Overjoyed, he rushed to the nearest store, hoping to purchase some food, his first meal in days. But the shopkeeper turned him away. The same thing repeated itself wherever the man proffered his coins. Eventually the poor man expired from hunger. The clever Sodomites, who knew that this would happen, came running to retrieve their coins, upon which they had each thoughtfully marked their names.


And another one:

Sodomite Social Engineering

The Sodomites were not much nicer to their own. In fact, the Midrash tells two tales of moral women who dared extend a helping hand to beggars and were put to death:

Two maidens of Sodom met at the well, where they had both gone to drink and fill up their water jugs. One girl asked her friend, “Why is your face so pale?” Her friend answered, “We have nothing to eat at home, and are dying of starvation.” Her compassionate friend filled her own jug with flour, and exchanged it for her friend’s jug of water. When the Sodomites found out about her act, they burnt her to death.

A second tale:

It was announced in Sodom, “Whoever will give bread to a poor person will be burnt at the stake.”

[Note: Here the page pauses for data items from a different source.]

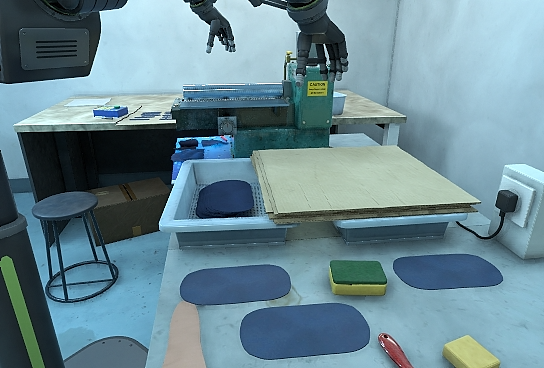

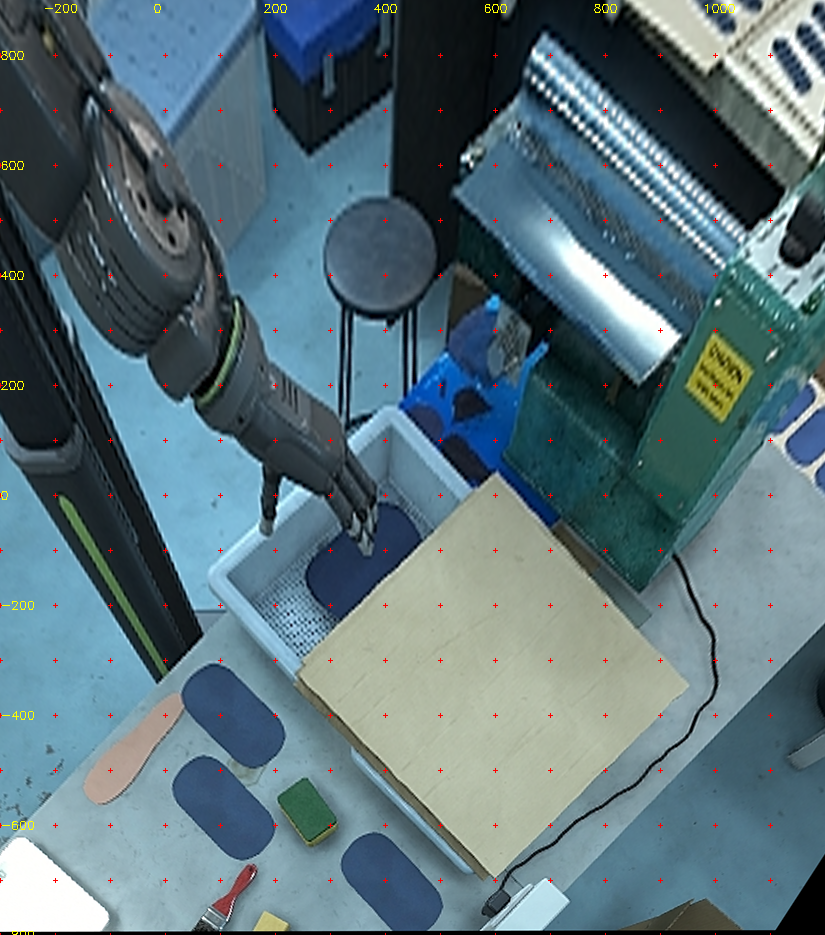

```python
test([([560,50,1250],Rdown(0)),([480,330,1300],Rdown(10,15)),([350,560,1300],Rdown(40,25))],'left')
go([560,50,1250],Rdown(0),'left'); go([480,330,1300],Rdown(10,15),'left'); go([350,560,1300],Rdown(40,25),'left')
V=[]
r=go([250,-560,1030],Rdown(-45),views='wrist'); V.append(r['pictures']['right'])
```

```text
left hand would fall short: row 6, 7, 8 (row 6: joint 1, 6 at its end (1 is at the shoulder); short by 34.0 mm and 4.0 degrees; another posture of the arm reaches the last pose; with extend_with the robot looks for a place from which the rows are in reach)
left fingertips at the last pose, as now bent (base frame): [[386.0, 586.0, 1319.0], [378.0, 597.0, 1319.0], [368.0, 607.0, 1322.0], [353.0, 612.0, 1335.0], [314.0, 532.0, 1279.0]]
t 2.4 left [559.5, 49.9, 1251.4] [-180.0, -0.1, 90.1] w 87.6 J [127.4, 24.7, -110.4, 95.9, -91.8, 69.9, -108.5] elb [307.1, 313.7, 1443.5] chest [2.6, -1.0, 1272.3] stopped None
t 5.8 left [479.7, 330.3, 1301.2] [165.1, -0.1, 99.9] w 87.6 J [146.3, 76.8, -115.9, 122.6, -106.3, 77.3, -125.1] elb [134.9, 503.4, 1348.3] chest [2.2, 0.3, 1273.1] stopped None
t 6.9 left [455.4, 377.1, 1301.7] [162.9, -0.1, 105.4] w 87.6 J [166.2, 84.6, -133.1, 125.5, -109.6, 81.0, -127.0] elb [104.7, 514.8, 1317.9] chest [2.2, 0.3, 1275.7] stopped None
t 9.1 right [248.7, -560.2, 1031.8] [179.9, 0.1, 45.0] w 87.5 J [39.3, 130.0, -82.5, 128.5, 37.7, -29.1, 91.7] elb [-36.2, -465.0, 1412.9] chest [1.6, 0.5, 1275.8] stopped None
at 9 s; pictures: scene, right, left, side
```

Plotit, the daughter of Lot, who was married to a prominent Sodomite, once saw a poor man who was so hungry that he was unable to stand. She felt sorry for him. From then on, she made sure to pass him every day on her way to the well, and she would feed him some food that she had stashed in her water jug.

People wondered how the man managed to live. Upon investigation, they discovered her act and prepared to burn her. Before she died, she turned to G‑d and cried, “Master of the world, carry out justice on my behalf!” Her cries pierced the heavens, and at that moment G‑d said, “I will go down and see if what they have done is as bad as the outcry that has reached Me.”

The ancient Judaic teachings, Mishna (Bava Metzia, Mem-Daled / Bet), state that money is to be considered a currency- just a metric system.

Therefore, it couldn’t possibly be “raised” or “lowered”. It is a single unit of measure.

The reason? “For the currency is in the hands of the ruler. Be it his will, he orders the issuing of a new set of money.

Somehow reminds of a resource-based economy as opposed to Feudalism.